金子さんは女性の役には思い入れが深いんだけど、男の役にはあまり思い入れがないの(笑)」

-滝田監督をはじめ、同じ監督からのオファーが多く、信頼されているのがよくわかりますね-

「うれしいですね。やっぱり同じ監督から、『今度こういうのをやるからまた出てよ』って言われるのは、本当にうれしいです」

(C) 2020 映画「リスタートはただいまのあとで」製作委員会

※映画『リスタートはただいまのあとで』
シネ・リーブル池袋ほか全国順次公開中
配給:キャンター
監督:井上竜太
出演:古川雄輝 竜星涼 村川絵梨 佐野岳/中島ひろ子 螢雪次朗 甲本雅裕

◆公開中の映画のロケで温泉を満喫

※映画『リスタートはただいまのあとで』
上司に人間性を否定されて会社を辞めた光臣(古川雄輝)は10年ぶりに故郷に戻り、近所で農園を営む熊井のじいちゃん(螢雪次朗)の養子・大和(竜星涼)と出会う。人懐っこい大和を最初は苦手だと思っていたが、実家の家具店を継ぐことを父(甲本雅裕)に拒絶されて農園を手伝うことになった光臣は、大和と一緒に過ごす時間が増えて…

-映画『リスタートはただいまのあとで』は、『マッサン』(NHK)とかぶる役ですね-

「そう、ちょっとね。『マッサン』ではリンゴ農園のおやじでしたけど、今回はミカンとイチゴの農園のおやじですからね」

-撮影で印象に残っていることは?-

「低予算の映画ですけど、とてもいい感じに仕上がっています。長野の戸倉上山田温泉という温泉場でロケをしたんですけど、ホテルの隣の居酒屋さんに毎晩飲みに行っていましたね。

僕はしょっちゅうそういうことをするんですけど、その居酒屋のご主人と家族が、とてもよくしてくれて。そういうのがありがたいですよね。

僕は1週間ぐらいロケに行っていたのかな? 監督の井上(竜太)さんははじめての作品だったんだけど、初監督にしてはとても映画のリズムがいいし、わかりやすい。

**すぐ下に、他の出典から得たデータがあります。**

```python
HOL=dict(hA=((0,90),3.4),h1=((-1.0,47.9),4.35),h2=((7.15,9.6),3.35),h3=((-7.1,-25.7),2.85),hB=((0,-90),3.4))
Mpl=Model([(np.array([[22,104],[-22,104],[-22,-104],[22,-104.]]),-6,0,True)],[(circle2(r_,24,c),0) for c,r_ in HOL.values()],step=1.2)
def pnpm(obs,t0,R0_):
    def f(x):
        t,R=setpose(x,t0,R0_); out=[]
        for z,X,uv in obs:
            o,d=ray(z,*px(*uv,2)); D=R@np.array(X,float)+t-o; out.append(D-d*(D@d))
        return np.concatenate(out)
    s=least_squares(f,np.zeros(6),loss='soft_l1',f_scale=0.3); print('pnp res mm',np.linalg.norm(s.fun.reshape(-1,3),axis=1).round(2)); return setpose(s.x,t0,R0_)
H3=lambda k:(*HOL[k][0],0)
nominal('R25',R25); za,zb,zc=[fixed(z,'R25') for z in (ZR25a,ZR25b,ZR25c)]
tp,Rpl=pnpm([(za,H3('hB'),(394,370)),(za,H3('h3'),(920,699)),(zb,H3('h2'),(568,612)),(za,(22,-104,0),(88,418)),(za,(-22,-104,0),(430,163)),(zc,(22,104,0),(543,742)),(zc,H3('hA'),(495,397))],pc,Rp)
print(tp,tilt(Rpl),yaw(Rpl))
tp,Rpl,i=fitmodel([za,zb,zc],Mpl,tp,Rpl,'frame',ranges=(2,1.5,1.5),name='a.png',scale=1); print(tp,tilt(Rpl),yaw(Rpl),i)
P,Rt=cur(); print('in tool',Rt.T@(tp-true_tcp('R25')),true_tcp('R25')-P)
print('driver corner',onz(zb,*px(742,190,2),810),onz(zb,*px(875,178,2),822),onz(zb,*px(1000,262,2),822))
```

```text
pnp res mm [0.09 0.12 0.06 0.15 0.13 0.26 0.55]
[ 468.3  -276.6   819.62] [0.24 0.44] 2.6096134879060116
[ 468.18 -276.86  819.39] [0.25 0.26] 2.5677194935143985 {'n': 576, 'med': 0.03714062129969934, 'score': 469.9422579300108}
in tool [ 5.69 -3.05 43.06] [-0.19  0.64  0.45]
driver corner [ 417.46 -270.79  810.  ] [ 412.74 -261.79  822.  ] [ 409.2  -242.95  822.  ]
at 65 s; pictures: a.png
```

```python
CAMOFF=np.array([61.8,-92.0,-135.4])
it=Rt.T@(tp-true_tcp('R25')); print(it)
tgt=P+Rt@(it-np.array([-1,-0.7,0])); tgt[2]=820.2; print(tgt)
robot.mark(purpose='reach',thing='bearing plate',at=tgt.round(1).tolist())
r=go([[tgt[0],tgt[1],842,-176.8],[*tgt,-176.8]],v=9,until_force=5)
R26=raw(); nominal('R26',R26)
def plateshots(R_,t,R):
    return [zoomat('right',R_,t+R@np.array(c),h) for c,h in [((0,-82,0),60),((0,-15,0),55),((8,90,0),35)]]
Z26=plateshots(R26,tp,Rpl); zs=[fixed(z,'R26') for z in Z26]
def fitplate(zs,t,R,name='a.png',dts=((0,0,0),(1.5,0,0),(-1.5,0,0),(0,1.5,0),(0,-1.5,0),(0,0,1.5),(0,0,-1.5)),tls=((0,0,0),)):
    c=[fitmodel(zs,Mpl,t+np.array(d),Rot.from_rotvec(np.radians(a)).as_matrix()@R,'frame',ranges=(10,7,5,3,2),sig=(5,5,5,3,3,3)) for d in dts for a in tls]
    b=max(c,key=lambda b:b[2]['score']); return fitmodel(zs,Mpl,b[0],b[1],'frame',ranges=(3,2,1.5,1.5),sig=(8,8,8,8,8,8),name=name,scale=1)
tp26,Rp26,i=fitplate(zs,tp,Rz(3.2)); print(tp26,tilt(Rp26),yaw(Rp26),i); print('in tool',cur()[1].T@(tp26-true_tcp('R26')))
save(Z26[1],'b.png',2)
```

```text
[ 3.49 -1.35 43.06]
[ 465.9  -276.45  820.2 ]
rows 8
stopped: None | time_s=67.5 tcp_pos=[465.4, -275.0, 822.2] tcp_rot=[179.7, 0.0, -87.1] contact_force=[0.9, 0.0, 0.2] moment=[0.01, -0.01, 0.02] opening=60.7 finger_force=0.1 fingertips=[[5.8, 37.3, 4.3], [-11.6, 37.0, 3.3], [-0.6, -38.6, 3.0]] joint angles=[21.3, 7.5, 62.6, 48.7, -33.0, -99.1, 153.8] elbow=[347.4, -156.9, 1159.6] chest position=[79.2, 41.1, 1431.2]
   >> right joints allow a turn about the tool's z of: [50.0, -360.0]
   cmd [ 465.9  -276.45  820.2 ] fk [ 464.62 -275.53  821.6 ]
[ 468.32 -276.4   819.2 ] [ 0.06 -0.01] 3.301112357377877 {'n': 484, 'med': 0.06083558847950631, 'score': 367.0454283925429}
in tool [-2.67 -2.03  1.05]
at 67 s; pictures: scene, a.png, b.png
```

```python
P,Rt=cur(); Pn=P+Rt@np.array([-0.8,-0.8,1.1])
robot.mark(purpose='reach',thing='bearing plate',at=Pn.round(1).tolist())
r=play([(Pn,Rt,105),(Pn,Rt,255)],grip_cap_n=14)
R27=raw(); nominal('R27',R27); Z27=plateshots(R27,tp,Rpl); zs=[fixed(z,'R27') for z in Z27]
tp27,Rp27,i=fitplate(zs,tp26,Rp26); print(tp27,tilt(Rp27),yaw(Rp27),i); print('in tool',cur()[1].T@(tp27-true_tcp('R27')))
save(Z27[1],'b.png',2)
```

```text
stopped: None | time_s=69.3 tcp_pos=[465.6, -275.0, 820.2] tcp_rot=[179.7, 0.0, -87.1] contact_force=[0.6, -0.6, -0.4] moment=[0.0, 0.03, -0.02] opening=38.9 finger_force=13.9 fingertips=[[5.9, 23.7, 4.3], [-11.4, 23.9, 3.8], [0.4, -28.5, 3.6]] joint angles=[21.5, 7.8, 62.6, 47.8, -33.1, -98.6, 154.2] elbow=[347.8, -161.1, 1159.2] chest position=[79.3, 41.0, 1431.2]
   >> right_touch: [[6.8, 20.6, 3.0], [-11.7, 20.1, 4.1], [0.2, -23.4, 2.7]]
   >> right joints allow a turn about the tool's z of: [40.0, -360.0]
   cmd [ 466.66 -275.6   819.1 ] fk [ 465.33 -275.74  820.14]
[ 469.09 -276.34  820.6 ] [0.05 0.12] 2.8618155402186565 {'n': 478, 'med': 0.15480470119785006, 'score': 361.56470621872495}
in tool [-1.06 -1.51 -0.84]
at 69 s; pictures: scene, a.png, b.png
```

彼はテレビのプロデューサーとしては何本か仕事しているし、撮り方もとてもオーソドックスで自然で。

主役のふたりの気持ちがちゃんと伝わってきて、僕はいい映画だと思います。若い人に見ていただけると思いますよ」

-最初はギクシャクしていたふたりの気持ちの変化がすごく自然に伝わってきますね-

「そうですね。素直に見て楽しんでいただけると思います」

-螢さんはドラマとか映画、舞台のときに自前の衣装を着用されたり、アイデアを出されることも多いそうですが、今回は?-

「今回はなかったです。普段のドラマや舞台などでは衣装とかメガネなどをよくもって行きますけど、さすがに農家のおじいちゃんの衣装まではもっていませんでしたね(笑)。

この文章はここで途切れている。